You're welcome to show increasing percentages of non-white people in Scandinavian countries instead of spouting vitriol like an insulting and borderline racist ass.


Scandinavian countries also didn't go around colonizing others, or getting involved in slave trading, or importing cheap labor when convenient, or generally meddling in other countries affairs.

About England ever being peaceful, that's funny.


Actually at least Sweden was involved in slave trading, out of a slave fort in Ghana called Carolusborg.
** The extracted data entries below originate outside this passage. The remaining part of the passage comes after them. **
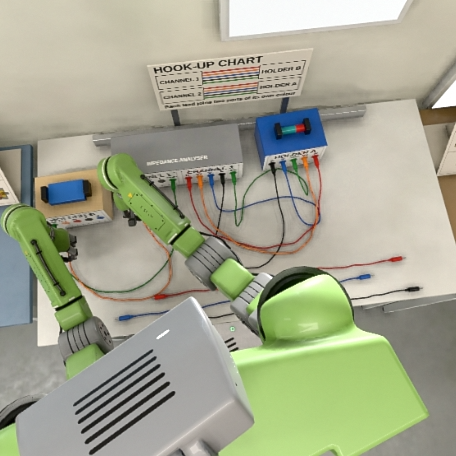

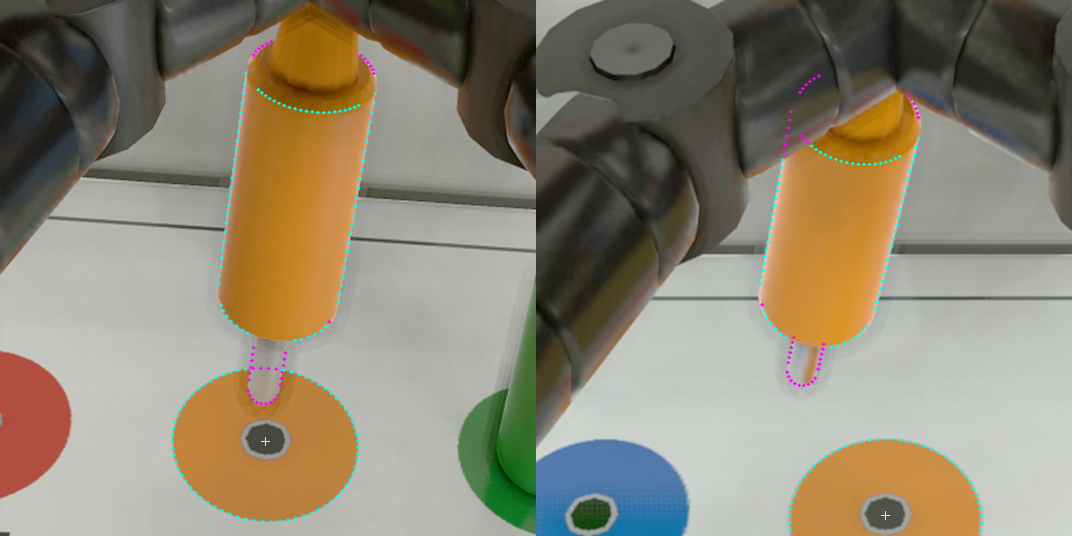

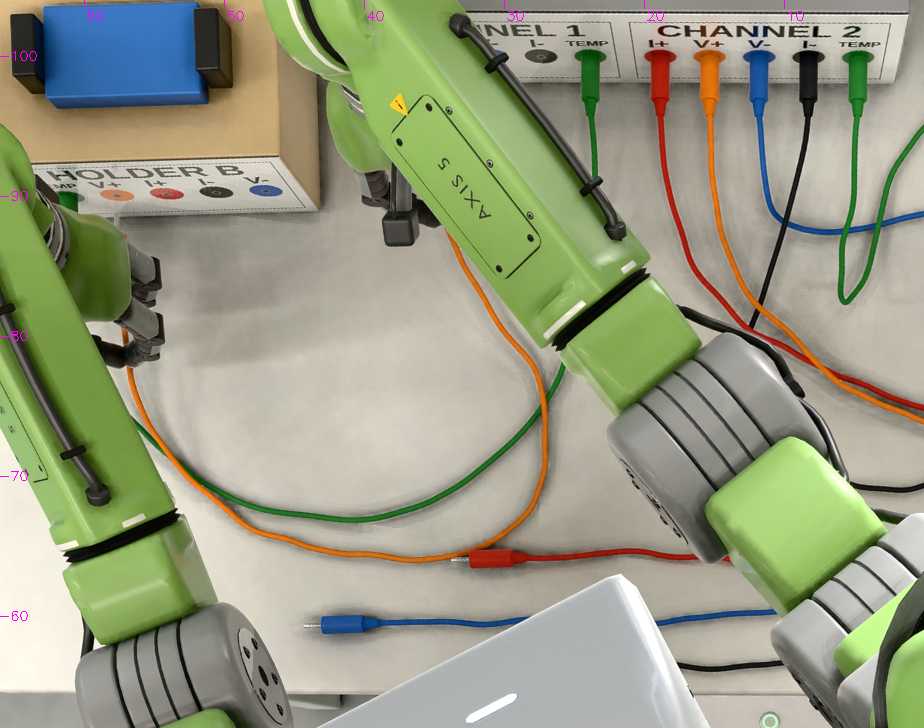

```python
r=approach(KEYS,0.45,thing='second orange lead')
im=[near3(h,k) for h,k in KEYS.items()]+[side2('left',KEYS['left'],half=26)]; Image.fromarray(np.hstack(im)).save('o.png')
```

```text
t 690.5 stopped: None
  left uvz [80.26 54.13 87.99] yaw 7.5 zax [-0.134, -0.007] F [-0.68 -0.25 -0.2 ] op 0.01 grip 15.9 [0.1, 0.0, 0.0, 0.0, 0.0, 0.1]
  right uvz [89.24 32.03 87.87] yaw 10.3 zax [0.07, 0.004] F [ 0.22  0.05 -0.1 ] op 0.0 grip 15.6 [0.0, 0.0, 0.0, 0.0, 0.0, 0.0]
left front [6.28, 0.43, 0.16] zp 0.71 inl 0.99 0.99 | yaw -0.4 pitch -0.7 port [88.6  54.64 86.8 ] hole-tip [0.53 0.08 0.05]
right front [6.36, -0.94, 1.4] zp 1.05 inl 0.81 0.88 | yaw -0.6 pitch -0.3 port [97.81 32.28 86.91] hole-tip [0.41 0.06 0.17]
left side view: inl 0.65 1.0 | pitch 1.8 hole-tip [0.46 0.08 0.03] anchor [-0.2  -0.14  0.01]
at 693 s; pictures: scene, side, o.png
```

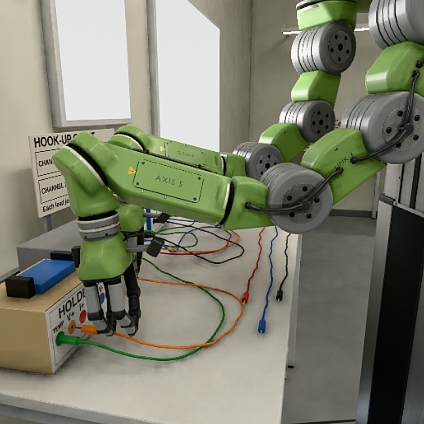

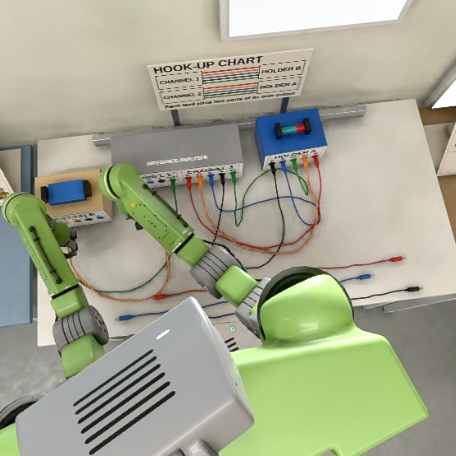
I'm pretty sure there was one or a few short lived attempts at colonies as well, somewhere in the Carribean.

Here's a link to a Swedish newspaper discussing Carolusborg (in Swedish). http://www.dn.se/resor/sveriges-morka-slavhistoria


And America was safe until the British showed up.


Sweden, England and most Western countries have only become safer over time.

This is just racist bullshit.


http://www.mdch.state.mi.us/pha/osr/deaths/Homicdx.asp

Top chart is just Michigan. Go to the bottom to get the latest numbers. White homicide rate: 3.4, black: 18.2.

Youth numbers:

http://www.cdc.gov/violenceprevention/youthviolence/stats_at...

It is bullshit though, I'll give you that.


You should be careful when posting such statistics. People might think you have racist sentiments, or worse they might enforce their own racist sentiments.

Statistics like that should come with an explanation on how these graphs correlate very strongly with social economic status and other societal effects on lower economic class communities and that actual correlation between race and criminal behaviour is not nearly as dramatic as implied here.



I would imagine the homogeneity in most forms (race, creed, income status, class, political views, etc) reduce conflict and crime. Such homogeneity is not always a good thing though; in the US, at least, we ostensibly follow the "melting pot" philosophy.


Yes, and Europe is full of white people only dancing around hand in hand in love and peace.

US melting pot my ass. My black European father married my white European mother when the US still had segregation.


I agree with your sentiment, but note that the white English "working" class has descended into much higher criminality and violence over the last fifty years. So there are other factors at work. In contrast this has not happened to nearly such an extent in the USA, for one example.